Now, let's turn to the medic.
And our stepdaughter, Juliana, was like, this guy's a medic.
You know, she's like, Mom, you know, he shot a medic.
Well, first of all, let's talk a little bit about this guy, Grosskreutz.
Yes, he is a medic.
He's also a felon.
He's also a mental patient.
And he's also a medic with a gun.
Why is a medic, A, carrying a gun, B, loading his gun, C, pointing the loaded gun at Kyle Rittenhouse?
That's when Kyle Rittenhouse shot him.
So those were the circumstances that led to this.
Now, this medic goes up to testify, and his testimony has an element of comedy, because he says that at one point, he says, you know, I wasn't trying to hurt Rittenhouse.
In fact, he says he was trying to help Rittenhouse.
He goes, the reason that he was running toward Rittenhouse and the reason that he drew his gun is he was trying to prevent Rittenhouse from harming either other people or himself.
So this guy presents himself as he was not up to any trouble on the scene at all.
Yes, right. Now, here's a little clip, and this is just a short to give you a feel of what it's like inside the courtroom of this guy, Grosskreutz, being cross-examined by the defense.
Listen. Okay, so when you were standing three to five feet from him with your arms up in the air, he never fired, right?
Okay. Correct. It wasn't until you pointed your gun at him, advanced on him with your gun, now your hands down, pointed at him, that he fired, right?
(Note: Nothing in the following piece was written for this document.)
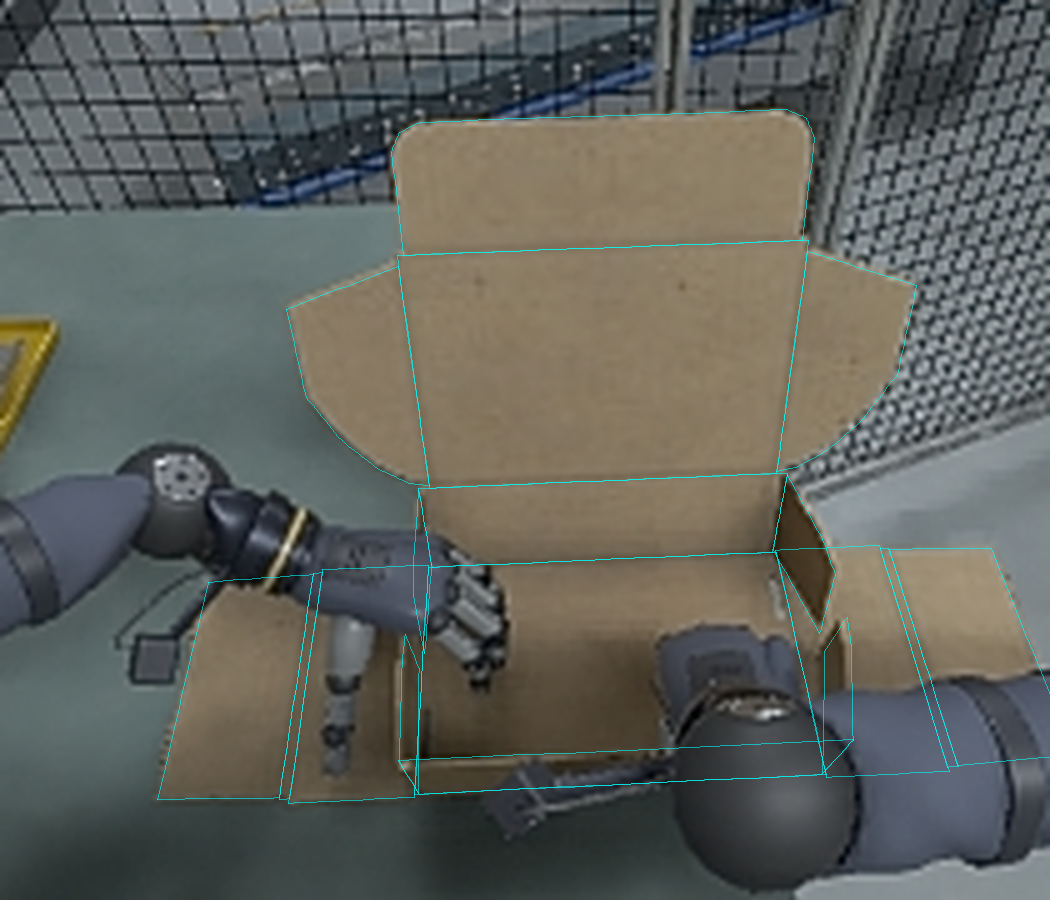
Correct. I mean, there you go.
Boom. There you have it.
In a nutshell, and the context of this couldn't be more clear, this guy, Grosskreutz, at one point did put his hands up.
And no, Rittenhouse didn't shoot him then.
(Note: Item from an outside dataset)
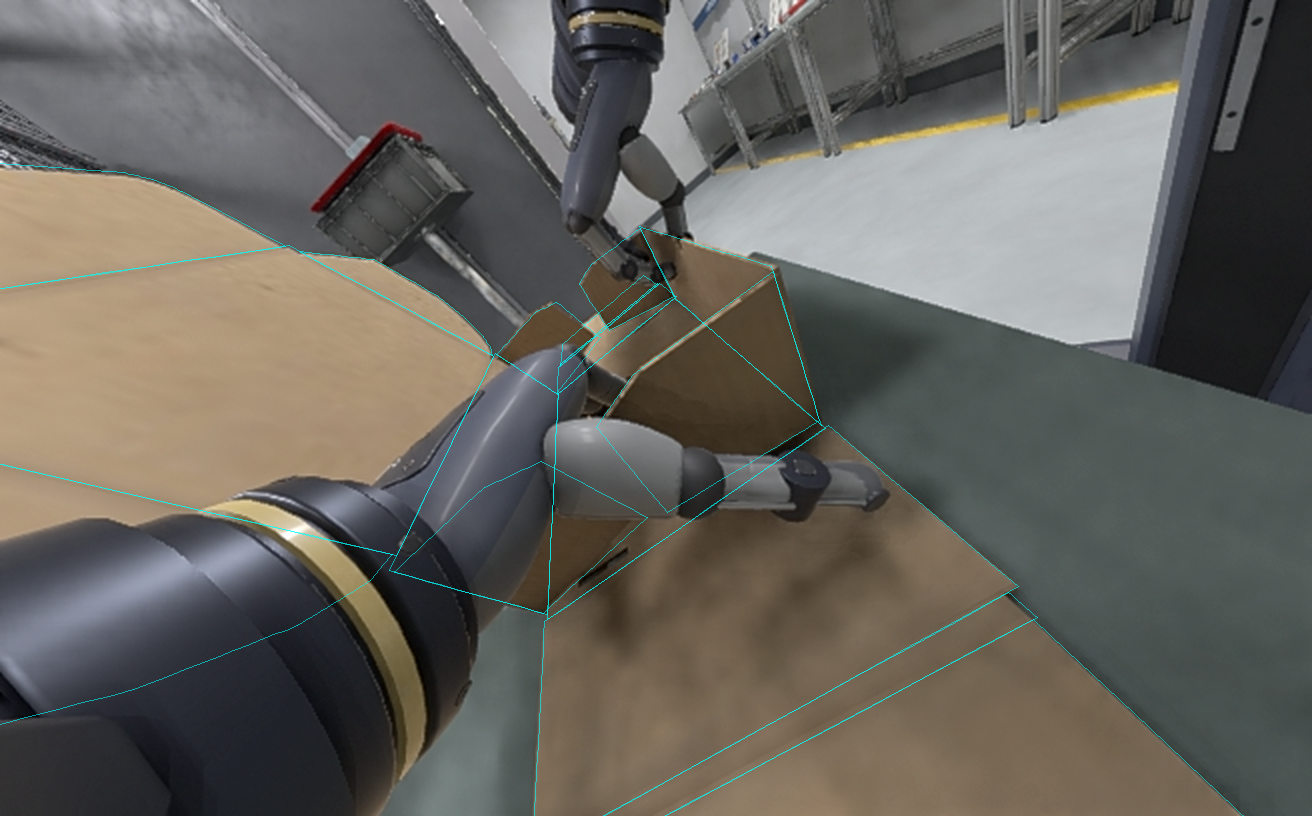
It's only when he reached for his loaded gun and pointed it directly at Rittenhouse, that's when Rittenhouse shot him.
And that, ladies and gentlemen, is the, you could almost call it, textbook definition of self-defense.
So if there's any justice in the world, and if there's any justice in that courtroom, Kyle Rittenhouse will walk.
And will walk because he did really nothing wrong, as far as I can see, that day.
He was, in some respects, the Good Samaritan.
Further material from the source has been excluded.